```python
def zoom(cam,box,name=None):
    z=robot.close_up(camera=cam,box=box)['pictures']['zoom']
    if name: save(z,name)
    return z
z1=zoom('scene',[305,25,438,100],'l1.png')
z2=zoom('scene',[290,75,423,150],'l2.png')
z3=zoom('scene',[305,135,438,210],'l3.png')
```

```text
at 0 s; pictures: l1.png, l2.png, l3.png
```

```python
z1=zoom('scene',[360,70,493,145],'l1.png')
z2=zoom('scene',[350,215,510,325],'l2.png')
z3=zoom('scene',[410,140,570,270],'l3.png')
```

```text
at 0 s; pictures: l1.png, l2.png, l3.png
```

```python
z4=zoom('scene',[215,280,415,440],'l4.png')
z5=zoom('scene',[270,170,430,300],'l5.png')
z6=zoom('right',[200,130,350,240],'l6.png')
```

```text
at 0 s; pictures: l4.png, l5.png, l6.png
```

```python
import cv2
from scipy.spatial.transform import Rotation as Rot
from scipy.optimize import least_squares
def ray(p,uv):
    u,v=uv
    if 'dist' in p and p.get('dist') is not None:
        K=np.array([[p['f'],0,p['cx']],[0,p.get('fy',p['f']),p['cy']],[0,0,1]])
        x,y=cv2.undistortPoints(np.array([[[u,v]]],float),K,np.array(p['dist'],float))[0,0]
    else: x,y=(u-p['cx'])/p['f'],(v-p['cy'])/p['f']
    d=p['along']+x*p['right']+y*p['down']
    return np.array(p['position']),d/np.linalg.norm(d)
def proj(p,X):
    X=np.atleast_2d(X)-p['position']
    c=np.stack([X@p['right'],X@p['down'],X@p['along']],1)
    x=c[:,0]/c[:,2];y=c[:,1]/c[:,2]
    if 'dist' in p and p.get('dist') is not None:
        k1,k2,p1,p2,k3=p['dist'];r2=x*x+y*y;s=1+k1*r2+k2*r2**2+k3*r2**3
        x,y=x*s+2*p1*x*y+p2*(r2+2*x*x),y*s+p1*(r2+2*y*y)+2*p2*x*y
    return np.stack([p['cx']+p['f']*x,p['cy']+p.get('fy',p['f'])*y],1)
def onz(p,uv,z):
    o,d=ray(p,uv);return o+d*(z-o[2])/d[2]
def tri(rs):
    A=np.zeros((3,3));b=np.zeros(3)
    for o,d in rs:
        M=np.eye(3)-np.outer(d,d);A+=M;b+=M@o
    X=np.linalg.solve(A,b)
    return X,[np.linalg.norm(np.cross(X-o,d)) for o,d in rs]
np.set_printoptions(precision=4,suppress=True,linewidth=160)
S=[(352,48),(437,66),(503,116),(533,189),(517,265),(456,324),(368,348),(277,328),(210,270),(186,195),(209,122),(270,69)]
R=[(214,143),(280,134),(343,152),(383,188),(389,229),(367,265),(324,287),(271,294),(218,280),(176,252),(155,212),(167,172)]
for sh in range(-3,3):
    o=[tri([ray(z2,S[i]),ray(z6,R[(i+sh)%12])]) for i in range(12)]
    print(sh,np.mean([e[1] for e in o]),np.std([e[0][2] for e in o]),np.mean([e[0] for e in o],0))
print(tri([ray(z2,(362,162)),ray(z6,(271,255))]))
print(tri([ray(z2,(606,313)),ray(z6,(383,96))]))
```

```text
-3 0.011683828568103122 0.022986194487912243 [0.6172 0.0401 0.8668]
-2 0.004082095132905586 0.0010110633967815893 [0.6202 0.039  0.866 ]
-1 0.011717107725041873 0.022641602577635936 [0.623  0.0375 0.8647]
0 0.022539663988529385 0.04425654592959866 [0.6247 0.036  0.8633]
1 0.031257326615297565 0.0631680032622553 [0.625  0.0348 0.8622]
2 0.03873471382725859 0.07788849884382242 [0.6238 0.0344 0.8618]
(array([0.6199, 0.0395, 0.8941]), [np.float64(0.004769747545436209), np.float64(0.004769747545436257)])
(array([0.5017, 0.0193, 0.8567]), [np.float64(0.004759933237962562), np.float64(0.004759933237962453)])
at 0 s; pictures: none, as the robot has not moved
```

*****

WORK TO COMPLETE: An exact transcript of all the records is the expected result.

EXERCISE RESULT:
```python
def zoom(cam,box,name=None):
    z=robot.close_up(camera=cam,box=box)['pictures']['zoom']
    if name: save(z,name)
    return z
z1=zoom('scene',[305,25,438,100],'l1.png')
z2=zoom('scene',[290,75,423,150],'l2.png')
z3=zoom('scene',[305,135,438,210],'l3.png')
```

```text
at 0 s; pictures: l1.png, l2.png, l3.png
```

```python
z1=zoom('scene',[360,70,493,145],'l1.png')
z2=zoom('scene',[350,215,510,325],'l2.png')
z3=zoom('scene',[410,140,570,270],'l3.png')
```

```text
at 0 s; pictures: l1.png, l2.png, l3.png
```

```python
z4=zoom('scene',[215,280,415,440],'l4.png')
z5=zoom('scene',[270,170,430,300],'l5.png')
z6=zoom('right',[200,130,350,240],'l6.png')
```

```text
at 0 s; pictures: l4.png, l5.png, l6.png
```

```python
import cv2
from scipy.spatial.transform import Rotation as Rot
from scipy.optimize import least_squares
def ray(p,uv):
    u,v=uv
    if 'dist' in p and p.get('dist') is not None:
        K=np.array([[p['f'],0,p['cx']],[0,p.get('fy',p['f']),p['cy']],[0,0,1]])
        x,y=cv2.undistortPoints(np.array([[[u,v]]],float),K,np.array(p['dist'],float))[0,0]
    else: x,y=(u-p['cx'])/p['f'],(v-p['cy'])/p['f']
    d=p['along']+x*p['right']+y*p['down']
    return np.array(p['position']),d/np.linalg.norm(d)
def proj(p,X):
    X=np.atleast_2d(X)-p['position']
    c=np.stack([X@p['right'],X@p['down'],X@p['along']],1)
    x=c[:,0]/c[:,2];y=c[:,1]/c[:,2]
    if 'dist' in p and p.get('dist') is not None:
        k1,k2,p1,p2,k3=p['dist'];r2=x*x+y*y;s=1+k1*r2+k2*r2**2+k3*r2**3
        x,y=x*s+2*p1*x*y+p2*(r2+2*x*x),y*s+p1*(r2+2*y*y)+2*p2*x*y
    return np.stack([p['cx']+p['f']*x,p['cy']+p.get('fy',p['f'])*y],1)
def onz(p,uv,z):
    o,d=ray(p,uv);return o+d*(z-o[2])/d[2]
def tri(rs):
    A=np.zeros((3,3));b=np.zeros(3)
    for o,d in rs:
        M=np.eye(3)-np.outer(d,d);A+=M;b+=M@o
    X=np.linalg.solve(A,b)
    return X,[np.linalg.norm(np.cross(X-o,d)) for o,d in rs]
np.set_printoptions(precision=4,suppress=True,linewidth=160)
S=[(352,48),(437,66),(503,116),(533,189),(517,265),(456,324),(368,348),(277,328),(210,270),(186,195),(209,122),(270,69)]
R=[(214,143),(280,134),(343,152),(383,188),(389,229),(367,265),(324,287),(271,294),(218,280),(176,252),(155,212),(167,172)]
for sh in range(-3,3):
    o=[tri([ray(z2,S[i]),ray(z6,R[(i+sh)%12])]) for i in range(12)]
    print(sh,np.mean([e[1] for e in o]),np.std([e[0][2] for e in o]),np.mean([e[0] for e in o],0))
print(tri([ray(z2,(362,162)),ray(z6,(271,255))]))
print(tri([ray(z2,(606,313)),ray(z6,(383,96))]))
```

```text
-3 0.011683828568103122 0.022986194487912243 [0.6172 0.0401 0.8668]
-2 0.004082095132905586 0.0010110633967815893 [0.6202 0.039  0.866 ]
-1 0.011717107725041873 0.022641602577635936 [0.623  0.0375 0.8647]
0 0.022539663988529385 0.04425654592959866 [0.6247 0.036  0.8633]
1 0.031257326615297565 0.0631680032622553 [0.625  0.0348 0.8622]
2 0.03873471382725859 0.07788849884382242 [0.6238 0.0344 0.8618]
(array([0.6199, 0.0395, 0.8941]), [np.float64(0.004769747545436209), np.float64(0.004769747545436257)])
(array([0.5017, 0.0193, 0.8567]), [np.float64(0.004759933237962562), np.float64(0.004759933237962453)])
at 0 s; pictures: none, as the robot has not moved
```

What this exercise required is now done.